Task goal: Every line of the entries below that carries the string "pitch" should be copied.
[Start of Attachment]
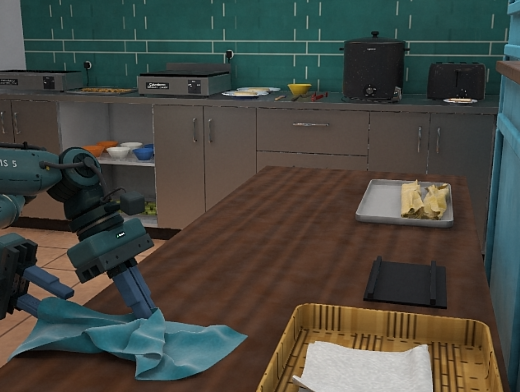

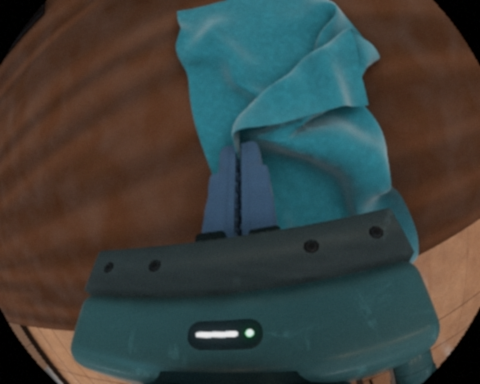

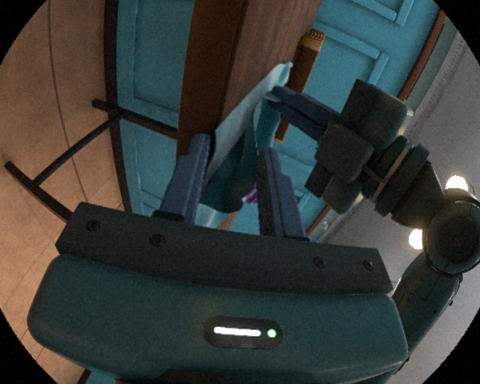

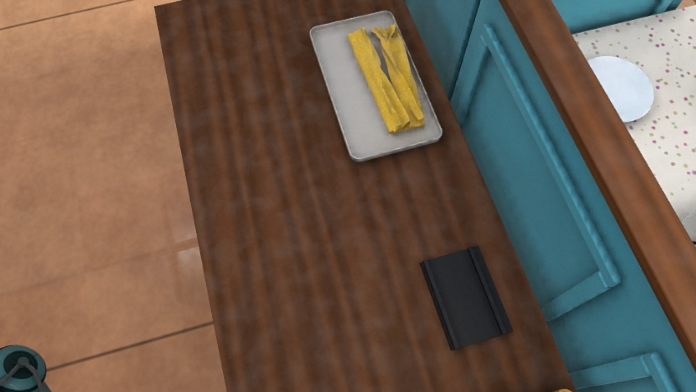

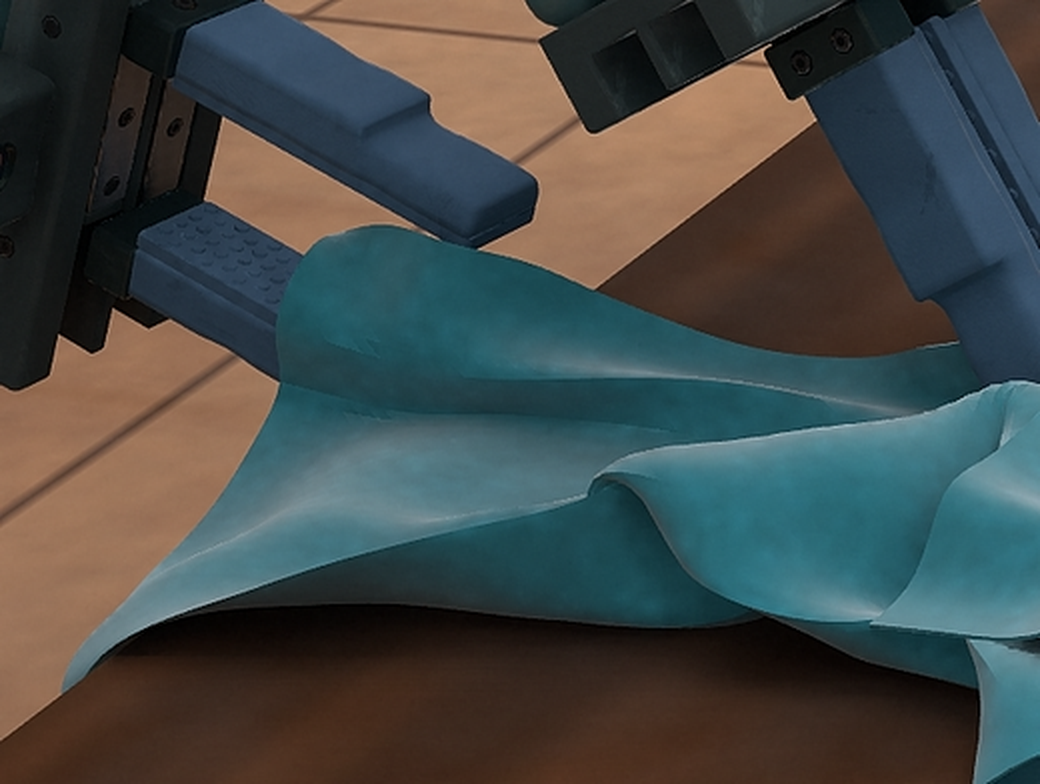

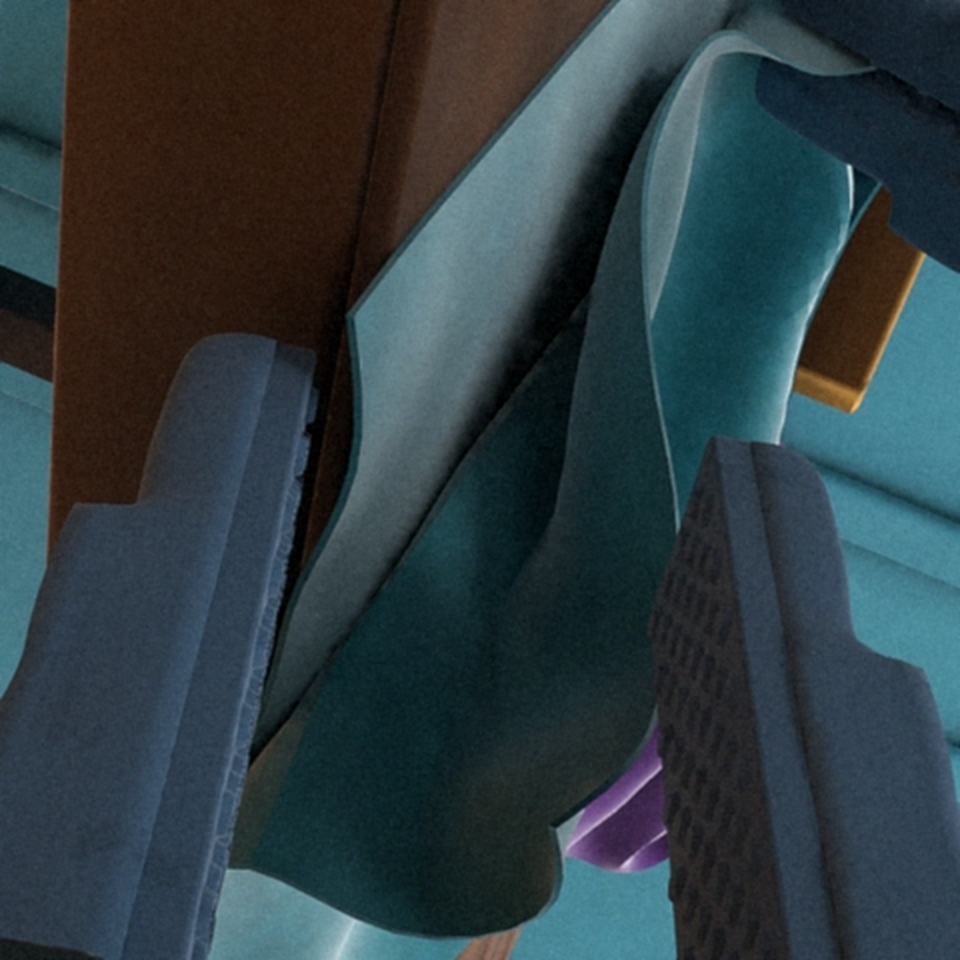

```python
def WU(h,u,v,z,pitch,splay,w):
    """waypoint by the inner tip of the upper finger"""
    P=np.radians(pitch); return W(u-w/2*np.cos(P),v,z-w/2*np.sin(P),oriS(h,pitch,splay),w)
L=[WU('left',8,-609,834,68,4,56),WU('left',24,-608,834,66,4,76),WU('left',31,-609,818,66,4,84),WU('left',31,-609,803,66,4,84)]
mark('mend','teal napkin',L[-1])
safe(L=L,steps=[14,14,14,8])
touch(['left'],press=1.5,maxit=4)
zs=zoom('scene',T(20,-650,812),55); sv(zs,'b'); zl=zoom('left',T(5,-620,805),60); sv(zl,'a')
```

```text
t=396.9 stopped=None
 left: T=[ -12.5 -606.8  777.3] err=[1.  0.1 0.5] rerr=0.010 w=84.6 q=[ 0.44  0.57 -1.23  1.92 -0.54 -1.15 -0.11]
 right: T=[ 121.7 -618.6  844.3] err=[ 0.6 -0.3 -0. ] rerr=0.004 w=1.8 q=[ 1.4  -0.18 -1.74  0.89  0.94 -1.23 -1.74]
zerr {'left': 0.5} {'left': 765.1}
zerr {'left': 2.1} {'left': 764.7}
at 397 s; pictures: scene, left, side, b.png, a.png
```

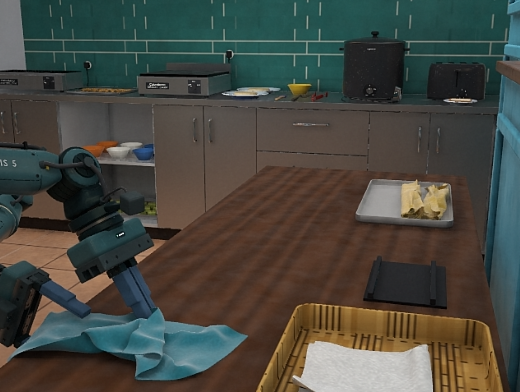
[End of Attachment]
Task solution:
def WU(h,u,v,z,pitch,splay,w):
    P=np.radians(pitch); return W(u-w/2*np.cos(P),v,z-w/2*np.sin(P),oriS(h,pitch,splay),w)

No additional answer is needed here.